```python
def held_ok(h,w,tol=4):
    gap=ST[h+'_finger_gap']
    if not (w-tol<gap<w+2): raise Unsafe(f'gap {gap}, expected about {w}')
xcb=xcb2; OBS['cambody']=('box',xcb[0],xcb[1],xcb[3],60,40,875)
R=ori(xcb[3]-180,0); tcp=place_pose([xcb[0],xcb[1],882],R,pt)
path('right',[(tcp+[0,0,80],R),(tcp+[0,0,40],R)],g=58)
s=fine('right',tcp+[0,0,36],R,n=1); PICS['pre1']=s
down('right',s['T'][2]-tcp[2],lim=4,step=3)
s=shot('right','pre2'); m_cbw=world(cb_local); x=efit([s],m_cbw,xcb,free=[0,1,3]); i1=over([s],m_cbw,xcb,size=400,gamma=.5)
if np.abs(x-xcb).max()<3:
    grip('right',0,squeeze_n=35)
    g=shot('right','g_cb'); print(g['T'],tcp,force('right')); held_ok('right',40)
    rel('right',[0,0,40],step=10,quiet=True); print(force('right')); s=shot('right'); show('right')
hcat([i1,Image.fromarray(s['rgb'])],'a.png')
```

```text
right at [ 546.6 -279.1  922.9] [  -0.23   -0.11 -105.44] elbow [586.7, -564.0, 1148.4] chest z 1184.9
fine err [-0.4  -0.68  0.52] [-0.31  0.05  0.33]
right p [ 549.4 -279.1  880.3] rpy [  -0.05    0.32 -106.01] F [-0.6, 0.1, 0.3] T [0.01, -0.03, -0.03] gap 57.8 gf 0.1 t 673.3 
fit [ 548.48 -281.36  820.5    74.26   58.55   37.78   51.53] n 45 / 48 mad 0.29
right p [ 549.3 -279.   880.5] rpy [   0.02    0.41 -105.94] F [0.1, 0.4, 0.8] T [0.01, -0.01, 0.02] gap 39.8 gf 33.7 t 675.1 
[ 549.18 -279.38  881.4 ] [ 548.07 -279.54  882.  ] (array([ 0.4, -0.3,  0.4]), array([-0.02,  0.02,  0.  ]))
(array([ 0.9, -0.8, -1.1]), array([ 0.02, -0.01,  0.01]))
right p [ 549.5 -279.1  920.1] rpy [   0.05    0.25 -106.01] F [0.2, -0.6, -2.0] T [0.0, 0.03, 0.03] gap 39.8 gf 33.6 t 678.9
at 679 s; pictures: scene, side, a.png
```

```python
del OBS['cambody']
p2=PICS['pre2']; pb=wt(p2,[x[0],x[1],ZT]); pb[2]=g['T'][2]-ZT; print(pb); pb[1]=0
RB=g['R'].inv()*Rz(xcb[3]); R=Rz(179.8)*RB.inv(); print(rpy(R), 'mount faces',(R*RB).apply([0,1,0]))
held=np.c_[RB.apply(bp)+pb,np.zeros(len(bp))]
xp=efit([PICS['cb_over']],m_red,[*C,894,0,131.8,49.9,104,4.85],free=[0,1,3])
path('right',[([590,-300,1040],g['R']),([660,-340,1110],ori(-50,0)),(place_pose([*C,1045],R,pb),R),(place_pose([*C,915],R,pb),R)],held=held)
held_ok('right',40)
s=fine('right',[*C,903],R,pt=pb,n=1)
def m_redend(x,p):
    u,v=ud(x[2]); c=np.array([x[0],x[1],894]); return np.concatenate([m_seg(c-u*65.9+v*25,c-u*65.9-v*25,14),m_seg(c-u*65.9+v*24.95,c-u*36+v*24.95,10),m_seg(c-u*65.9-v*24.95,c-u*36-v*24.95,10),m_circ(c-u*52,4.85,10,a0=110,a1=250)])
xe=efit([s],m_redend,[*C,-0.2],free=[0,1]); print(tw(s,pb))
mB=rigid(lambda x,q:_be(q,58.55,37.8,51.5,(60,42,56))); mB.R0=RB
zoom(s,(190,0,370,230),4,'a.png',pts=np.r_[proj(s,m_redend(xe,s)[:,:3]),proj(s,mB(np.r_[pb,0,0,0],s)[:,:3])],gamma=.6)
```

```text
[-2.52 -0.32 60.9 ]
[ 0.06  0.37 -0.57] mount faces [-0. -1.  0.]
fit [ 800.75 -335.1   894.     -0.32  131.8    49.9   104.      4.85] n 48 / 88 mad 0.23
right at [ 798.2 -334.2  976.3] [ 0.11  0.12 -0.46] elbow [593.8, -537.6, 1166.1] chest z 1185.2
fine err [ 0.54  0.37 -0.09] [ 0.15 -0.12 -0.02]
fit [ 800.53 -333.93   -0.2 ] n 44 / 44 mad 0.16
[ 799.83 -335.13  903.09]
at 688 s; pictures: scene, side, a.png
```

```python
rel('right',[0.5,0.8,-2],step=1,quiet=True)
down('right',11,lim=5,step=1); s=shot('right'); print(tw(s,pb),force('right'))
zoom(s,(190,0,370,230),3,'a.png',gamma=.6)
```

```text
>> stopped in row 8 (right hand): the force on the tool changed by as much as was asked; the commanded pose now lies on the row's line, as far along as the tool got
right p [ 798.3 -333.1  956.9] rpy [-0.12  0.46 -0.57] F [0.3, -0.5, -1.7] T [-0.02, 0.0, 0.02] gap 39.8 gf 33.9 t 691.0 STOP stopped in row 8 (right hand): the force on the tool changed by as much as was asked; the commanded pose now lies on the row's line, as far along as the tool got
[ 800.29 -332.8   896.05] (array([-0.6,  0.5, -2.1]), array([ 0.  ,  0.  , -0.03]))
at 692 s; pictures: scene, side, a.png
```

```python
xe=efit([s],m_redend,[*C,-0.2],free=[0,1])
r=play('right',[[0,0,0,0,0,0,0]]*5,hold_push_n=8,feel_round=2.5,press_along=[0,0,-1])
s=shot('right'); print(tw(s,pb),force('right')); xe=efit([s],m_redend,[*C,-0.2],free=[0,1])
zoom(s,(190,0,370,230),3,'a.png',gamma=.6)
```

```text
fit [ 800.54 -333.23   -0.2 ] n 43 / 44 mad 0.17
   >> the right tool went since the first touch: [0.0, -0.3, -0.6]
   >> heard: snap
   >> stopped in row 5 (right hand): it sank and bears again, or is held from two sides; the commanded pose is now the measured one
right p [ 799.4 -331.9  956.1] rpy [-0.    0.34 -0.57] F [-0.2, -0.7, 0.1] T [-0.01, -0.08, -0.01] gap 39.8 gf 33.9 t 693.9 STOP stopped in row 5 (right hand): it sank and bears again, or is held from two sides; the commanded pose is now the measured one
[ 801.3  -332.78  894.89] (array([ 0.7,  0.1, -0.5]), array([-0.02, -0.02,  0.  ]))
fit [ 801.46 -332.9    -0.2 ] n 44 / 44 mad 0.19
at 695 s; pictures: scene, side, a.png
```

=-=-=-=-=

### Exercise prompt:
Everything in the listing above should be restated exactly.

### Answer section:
```python
def held_ok(h,w,tol=4):
    gap=ST[h+'_finger_gap']
    if not (w-tol<gap<w+2): raise Unsafe(f'gap {gap}, expected about {w}')
xcb=xcb2; OBS['cambody']=('box',xcb[0],xcb[1],xcb[3],60,40,875)
R=ori(xcb[3]-180,0); tcp=place_pose([xcb[0],xcb[1],882],R,pt)
path('right',[(tcp+[0,0,80],R),(tcp+[0,0,40],R)],g=58)
s=fine('right',tcp+[0,0,36],R,n=1); PICS['pre1']=s
down('right',s['T'][2]-tcp[2],lim=4,step=3)
s=shot('right','pre2'); m_cbw=world(cb_local); x=efit([s],m_cbw,xcb,free=[0,1,3]); i1=over([s],m_cbw,xcb,size=400,gamma=.5)
if np.abs(x-xcb).max()<3:
    grip('right',0,squeeze_n=35)
    g=shot('right','g_cb'); print(g['T'],tcp,force('right')); held_ok('right',40)
    rel('right',[0,0,40],step=10,quiet=True); print(force('right')); s=shot('right'); show('right')
hcat([i1,Image.fromarray(s['rgb'])],'a.png')
```

```text
right at [ 546.6 -279.1  922.9] [  -0.23   -0.11 -105.44] elbow [586.7, -564.0, 1148.4] chest z 1184.9
fine err [-0.4  -0.68  0.52] [-0.31  0.05  0.33]
right p [ 549.4 -279.1  880.3] rpy [  -0.05    0.32 -106.01] F [-0.6, 0.1, 0.3] T [0.01, -0.03, -0.03] gap 57.8 gf 0.1 t 673.3 
fit [ 548.48 -281.36  820.5    74.26   58.55   37.78   51.53] n 45 / 48 mad 0.29
right p [ 549.3 -279.   880.5] rpy [   0.02    0.41 -105.94] F [0.1, 0.4, 0.8] T [0.01, -0.01, 0.02] gap 39.8 gf 33.7 t 675.1 
[ 549.18 -279.38  881.4 ] [ 548.07 -279.54  882.  ] (array([ 0.4, -0.3,  0.4]), array([-0.02,  0.02,  0.  ]))
(array([ 0.9, -0.8, -1.1]), array([ 0.02, -0.01,  0.01]))
right p [ 549.5 -279.1  920.1] rpy [   0.05    0.25 -106.01] F [0.2, -0.6, -2.0] T [0.0, 0.03, 0.03] gap 39.8 gf 33.6 t 678.9
at 679 s; pictures: scene, side, a.png
```

```python
del OBS['cambody']
p2=PICS['pre2']; pb=wt(p2,[x[0],x[1],ZT]); pb[2]=g['T'][2]-ZT; print(pb); pb[1]=0
RB=g['R'].inv()*Rz(xcb[3]); R=Rz(179.8)*RB.inv(); print(rpy(R), 'mount faces',(R*RB).apply([0,1,0]))
held=np.c_[RB.apply(bp)+pb,np.zeros(len(bp))]
xp=efit([PICS['cb_over']],m_red,[*C,894,0,131.8,49.9,104,4.85],free=[0,1,3])
path('right',[([590,-300,1040],g['R']),([660,-340,1110],ori(-50,0)),(place_pose([*C,1045],R,pb),R),(place_pose([*C,915],R,pb),R)],held=held)
held_ok('right',40)
s=fine('right',[*C,903],R,pt=pb,n=1)
def m_redend(x,p):
    u,v=ud(x[2]); c=np.array([x[0],x[1],894]); return np.concatenate([m_seg(c-u*65.9+v*25,c-u*65.9-v*25,14),m_seg(c-u*65.9+v*24.95,c-u*36+v*24.95,10),m_seg(c-u*65.9-v*24.95,c-u*36-v*24.95,10),m_circ(c-u*52,4.85,10,a0=110,a1=250)])
xe=efit([s],m_redend,[*C,-0.2],free=[0,1]); print(tw(s,pb))
mB=rigid(lambda x,q:_be(q,58.55,37.8,51.5,(60,42,56))); mB.R0=RB
zoom(s,(190,0,370,230),4,'a.png',pts=np.r_[proj(s,m_redend(xe,s)[:,:3]),proj(s,mB(np.r_[pb,0,0,0],s)[:,:3])],gamma=.6)
```

```text
[-2.52 -0.32 60.9 ]
[ 0.06  0.37 -0.57] mount faces [-0. -1.  0.]
fit [ 800.75 -335.1   894.     -0.32  131.8    49.9   104.      4.85] n 48 / 88 mad 0.23
right at [ 798.2 -334.2  976.3] [ 0.11  0.12 -0.46] elbow [593.8, -537.6, 1166.1] chest z 1185.2
fine err [ 0.54  0.37 -0.09] [ 0.15 -0.12 -0.02]
fit [ 800.53 -333.93   -0.2 ] n 44 / 44 mad 0.16
[ 799.83 -335.13  903.09]
at 688 s; pictures: scene, side, a.png
```

```python
rel('right',[0.5,0.8,-2],step=1,quiet=True)
down('right',11,lim=5,step=1); s=shot('right'); print(tw(s,pb),force('right'))
zoom(s,(190,0,370,230),3,'a.png',gamma=.6)
```

```text
>> stopped in row 8 (right hand): the force on the tool changed by as much as was asked; the commanded pose now lies on the row's line, as far along as the tool got
right p [ 798.3 -333.1  956.9] rpy [-0.12  0.46 -0.57] F [0.3, -0.5, -1.7] T [-0.02, 0.0, 0.02] gap 39.8 gf 33.9 t 691.0 STOP stopped in row 8 (right hand): the force on the tool changed by as much as was asked; the commanded pose now lies on the row's line, as far along as the tool got
[ 800.29 -332.8   896.05] (array([-0.6,  0.5, -2.1]), array([ 0.  ,  0.  , -0.03]))
at 692 s; pictures: scene, side, a.png
```

```python
xe=efit([s],m_redend,[*C,-0.2],free=[0,1])
r=play('right',[[0,0,0,0,0,0,0]]*5,hold_push_n=8,feel_round=2.5,press_along=[0,0,-1])
s=shot('right'); print(tw(s,pb),force('right')); xe=efit([s],m_redend,[*C,-0.2],free=[0,1])
zoom(s,(190,0,370,230),3,'a.png',gamma=.6)
```

```text
fit [ 800.54 -333.23   -0.2 ] n 43 / 44 mad 0.17
   >> the right tool went since the first touch: [0.0, -0.3, -0.6]
   >> heard: snap
   >> stopped in row 5 (right hand): it sank and bears again, or is held from two sides; the commanded pose is now the measured one
right p [ 799.4 -331.9  956.1] rpy [-0.    0.34 -0.57] F [-0.2, -0.7, 0.1] T [-0.01, -0.08, -0.01] gap 39.8 gf 33.9 t 693.9 STOP stopped in row 5 (right hand): it sank and bears again, or is held from two sides; the commanded pose is now the measured one
[ 801.3  -332.78  894.89] (array([ 0.7,  0.1, -0.5]), array([-0.02, -0.02,  0.  ]))
fit [ 801.46 -332.9    -0.2 ] n 44 / 44 mad 0.19
at 695 s; pictures: scene, side, a.png
```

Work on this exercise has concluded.